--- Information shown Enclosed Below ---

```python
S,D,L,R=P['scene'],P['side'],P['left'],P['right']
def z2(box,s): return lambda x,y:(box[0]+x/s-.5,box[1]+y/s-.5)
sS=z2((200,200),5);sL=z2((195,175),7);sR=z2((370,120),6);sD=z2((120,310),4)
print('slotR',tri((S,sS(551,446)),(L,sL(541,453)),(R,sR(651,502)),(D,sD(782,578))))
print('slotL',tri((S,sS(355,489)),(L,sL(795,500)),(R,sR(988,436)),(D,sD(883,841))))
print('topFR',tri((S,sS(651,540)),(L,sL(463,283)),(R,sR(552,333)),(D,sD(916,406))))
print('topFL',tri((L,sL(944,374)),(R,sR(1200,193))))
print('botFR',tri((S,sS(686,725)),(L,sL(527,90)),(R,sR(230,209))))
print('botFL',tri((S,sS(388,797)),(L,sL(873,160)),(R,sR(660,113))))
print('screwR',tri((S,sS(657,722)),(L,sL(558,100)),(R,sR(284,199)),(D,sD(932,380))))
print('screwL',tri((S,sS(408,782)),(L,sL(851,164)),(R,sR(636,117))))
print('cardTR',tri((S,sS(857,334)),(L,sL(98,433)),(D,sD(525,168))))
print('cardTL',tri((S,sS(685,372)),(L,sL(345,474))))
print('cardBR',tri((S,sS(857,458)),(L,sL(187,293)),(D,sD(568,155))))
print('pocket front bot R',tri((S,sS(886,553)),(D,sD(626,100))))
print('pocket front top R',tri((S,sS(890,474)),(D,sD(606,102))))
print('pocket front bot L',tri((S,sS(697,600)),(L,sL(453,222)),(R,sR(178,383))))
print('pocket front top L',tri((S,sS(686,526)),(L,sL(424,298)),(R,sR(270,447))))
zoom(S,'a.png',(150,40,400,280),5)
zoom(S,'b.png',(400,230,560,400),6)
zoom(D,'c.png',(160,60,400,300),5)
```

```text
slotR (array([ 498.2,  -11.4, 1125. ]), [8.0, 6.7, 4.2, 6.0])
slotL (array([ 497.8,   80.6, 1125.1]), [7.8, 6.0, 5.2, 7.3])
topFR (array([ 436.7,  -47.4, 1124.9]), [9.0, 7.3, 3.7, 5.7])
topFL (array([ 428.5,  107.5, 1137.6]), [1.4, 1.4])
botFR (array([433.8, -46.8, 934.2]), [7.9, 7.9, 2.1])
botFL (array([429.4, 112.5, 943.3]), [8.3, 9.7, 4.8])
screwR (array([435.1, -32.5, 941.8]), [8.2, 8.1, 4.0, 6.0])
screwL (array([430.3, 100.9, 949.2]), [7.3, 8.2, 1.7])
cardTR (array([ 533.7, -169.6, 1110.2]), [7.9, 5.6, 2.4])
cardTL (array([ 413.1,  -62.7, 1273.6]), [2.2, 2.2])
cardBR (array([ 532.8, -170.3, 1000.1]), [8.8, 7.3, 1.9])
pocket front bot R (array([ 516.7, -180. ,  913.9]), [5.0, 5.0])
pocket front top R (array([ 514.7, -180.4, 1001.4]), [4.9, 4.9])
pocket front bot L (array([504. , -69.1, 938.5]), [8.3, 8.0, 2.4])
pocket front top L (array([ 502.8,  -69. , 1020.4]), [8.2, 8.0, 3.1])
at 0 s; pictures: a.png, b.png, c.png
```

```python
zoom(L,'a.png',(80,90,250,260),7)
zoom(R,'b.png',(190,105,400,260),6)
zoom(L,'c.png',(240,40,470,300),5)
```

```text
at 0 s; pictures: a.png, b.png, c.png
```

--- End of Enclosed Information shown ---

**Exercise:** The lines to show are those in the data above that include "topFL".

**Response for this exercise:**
print('topFL',tri((L,sL(944,374)),(R,sR(1200,193))))
topFL (array([ 428.5,  107.5, 1137.6]), [1.4, 1.4])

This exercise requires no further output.